I'm a Christian minister (Lutheran) who firmly believes that we have traditionally read the Genesis narratives incorrectly, especially chapter one. We interpret Genesis 1 as a play-by-play account of creation. When I tell people that it isn't such and account, I get funny looks.
I then try to explain that Genesis 1 reflects Israel's interactions with God, nature, and the nations, using cosmic imagery. This imagery served as their "night language" (as Rev. Dowd would say it) to tell their own story as God's covenant people. That God created all things is assumed and understood. To try to argue for a literal six day creation is to miss the point and heavily trivialize the narrative.

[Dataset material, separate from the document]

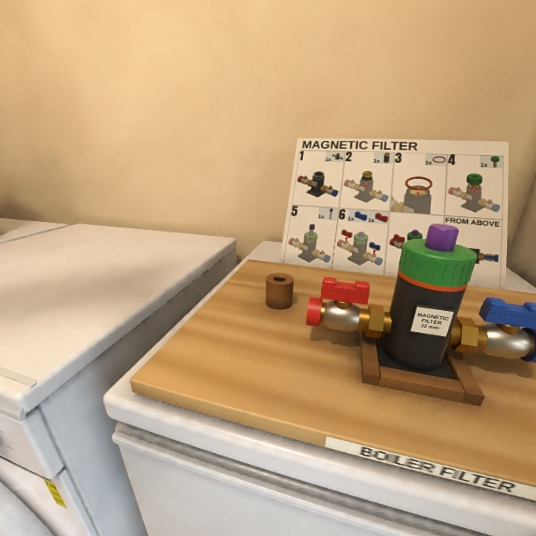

I was wondering if you would comment on my thoughts here and talk about what you believe Genesis 1 is saying.
Thank you.
When I teach adult groups, I sometimes ask whether people believe that the account of creation in Genesis 1 is factual. No hands go up. Then I ask whether they think we should teach it to children. Everyone raises a hand.
To explain the paradox, I draw a table with two rows and three columns - that is, three boxes in the top row and three boxes in the bottom row. Then I label those in the top row as Day 1, Day 2, and Day 3, and those below as Day 4, Day 5, and Day 6.
It doesn't matter whether you go from right to left or left to right, as long as day 4 is below day 1, and so on. Next fill in what Gen. 1 tells us was created on each day.
The result makes sense. Each day in the top row represents the habitat for what is created in the day directly below it.
In other words, we want to teach this version to children because it presents a world created by Someone who knows what Someone is doing - it's orderly and rational. This view of creation helps children to feel safe in the world.
In contrast, Genesis 2 presents a view of creation that is rather disorderly, even blundering. Where Gen. 1 represents the orderly world that we need to believe in, Gen. 2 represents the world as we ordinarily observe it and explains why things seem so messed up.